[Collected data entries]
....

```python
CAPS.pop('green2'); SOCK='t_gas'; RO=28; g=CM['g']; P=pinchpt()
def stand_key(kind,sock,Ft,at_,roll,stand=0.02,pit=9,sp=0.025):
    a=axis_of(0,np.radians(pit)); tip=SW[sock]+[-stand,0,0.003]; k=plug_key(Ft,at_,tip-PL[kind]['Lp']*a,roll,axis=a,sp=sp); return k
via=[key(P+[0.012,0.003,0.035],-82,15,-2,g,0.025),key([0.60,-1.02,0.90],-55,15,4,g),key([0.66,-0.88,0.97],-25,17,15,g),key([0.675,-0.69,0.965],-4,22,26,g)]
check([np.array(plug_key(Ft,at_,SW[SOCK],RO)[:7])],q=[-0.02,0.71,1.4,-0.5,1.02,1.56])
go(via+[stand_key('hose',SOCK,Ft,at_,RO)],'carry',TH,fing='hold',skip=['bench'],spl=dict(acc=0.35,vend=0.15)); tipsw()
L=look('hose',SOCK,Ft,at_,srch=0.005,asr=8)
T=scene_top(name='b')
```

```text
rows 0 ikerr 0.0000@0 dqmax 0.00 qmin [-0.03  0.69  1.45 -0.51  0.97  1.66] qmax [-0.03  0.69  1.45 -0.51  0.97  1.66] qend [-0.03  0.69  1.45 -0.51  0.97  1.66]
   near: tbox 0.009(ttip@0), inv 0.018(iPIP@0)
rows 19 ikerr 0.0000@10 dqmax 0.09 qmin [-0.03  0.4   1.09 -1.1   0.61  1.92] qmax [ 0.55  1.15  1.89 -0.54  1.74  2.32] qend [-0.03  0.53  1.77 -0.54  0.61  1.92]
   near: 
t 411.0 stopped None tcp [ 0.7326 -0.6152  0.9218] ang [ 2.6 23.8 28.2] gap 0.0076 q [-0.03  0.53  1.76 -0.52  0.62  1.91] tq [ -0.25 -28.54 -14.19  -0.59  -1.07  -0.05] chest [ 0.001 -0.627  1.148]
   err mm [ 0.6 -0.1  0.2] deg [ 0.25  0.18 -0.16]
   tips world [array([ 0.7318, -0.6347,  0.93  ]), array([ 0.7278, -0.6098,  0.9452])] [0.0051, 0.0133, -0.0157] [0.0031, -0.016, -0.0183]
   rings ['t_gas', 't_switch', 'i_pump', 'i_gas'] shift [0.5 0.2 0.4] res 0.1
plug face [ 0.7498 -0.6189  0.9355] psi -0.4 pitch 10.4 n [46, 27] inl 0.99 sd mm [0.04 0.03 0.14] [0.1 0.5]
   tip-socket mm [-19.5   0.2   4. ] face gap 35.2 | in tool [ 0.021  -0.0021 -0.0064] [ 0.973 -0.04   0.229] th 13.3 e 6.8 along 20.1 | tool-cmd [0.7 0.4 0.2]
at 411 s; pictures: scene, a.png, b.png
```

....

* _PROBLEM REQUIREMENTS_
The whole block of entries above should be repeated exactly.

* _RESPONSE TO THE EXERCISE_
```python
CAPS.pop('green2'); SOCK='t_gas'; RO=28; g=CM['g']; P=pinchpt()
def stand_key(kind,sock,Ft,at_,roll,stand=0.02,pit=9,sp=0.025):
    a=axis_of(0,np.radians(pit)); tip=SW[sock]+[-stand,0,0.003]; k=plug_key(Ft,at_,tip-PL[kind]['Lp']*a,roll,axis=a,sp=sp); return k
via=[key(P+[0.012,0.003,0.035],-82,15,-2,g,0.025),key([0.60,-1.02,0.90],-55,15,4,g),key([0.66,-0.88,0.97],-25,17,15,g),key([0.675,-0.69,0.965],-4,22,26,g)]
check([np.array(plug_key(Ft,at_,SW[SOCK],RO)[:7])],q=[-0.02,0.71,1.4,-0.5,1.02,1.56])
go(via+[stand_key('hose',SOCK,Ft,at_,RO)],'carry',TH,fing='hold',skip=['bench'],spl=dict(acc=0.35,vend=0.15)); tipsw()
L=look('hose',SOCK,Ft,at_,srch=0.005,asr=8)
T=scene_top(name='b')
```

```text
rows 0 ikerr 0.0000@0 dqmax 0.00 qmin [-0.03  0.69  1.45 -0.51  0.97  1.66] qmax [-0.03  0.69  1.45 -0.51  0.97  1.66] qend [-0.03  0.69  1.45 -0.51  0.97  1.66]
   near: tbox 0.009(ttip@0), inv 0.018(iPIP@0)
rows 19 ikerr 0.0000@10 dqmax 0.09 qmin [-0.03  0.4   1.09 -1.1   0.61  1.92] qmax [ 0.55  1.15  1.89 -0.54  1.74  2.32] qend [-0.03  0.53  1.77 -0.54  0.61  1.92]
   near: 
t 411.0 stopped None tcp [ 0.7326 -0.6152  0.9218] ang [ 2.6 23.8 28.2] gap 0.0076 q [-0.03  0.53  1.76 -0.52  0.62  1.91] tq [ -0.25 -28.54 -14.19  -0.59  -1.07  -0.05] chest [ 0.001 -0.627  1.148]
   err mm [ 0.6 -0.1  0.2] deg [ 0.25  0.18 -0.16]
   tips world [array([ 0.7318, -0.6347,  0.93  ]), array([ 0.7278, -0.6098,  0.9452])] [0.0051, 0.0133, -0.0157] [0.0031, -0.016, -0.0183]
   rings ['t_gas', 't_switch', 'i_pump', 'i_gas'] shift [0.5 0.2 0.4] res 0.1
plug face [ 0.7498 -0.6189  0.9355] psi -0.4 pitch 10.4 n [46, 27] inl 0.99 sd mm [0.04 0.03 0.14] [0.1 0.5]
   tip-socket mm [-19.5   0.2   4. ] face gap 35.2 | in tool [ 0.021  -0.0021 -0.0064] [ 0.973 -0.04   0.229] th 13.3 e 6.8 along 20.1 | tool-cmd [0.7 0.4 0.2]
at 411 s; pictures: scene, a.png, b.png
```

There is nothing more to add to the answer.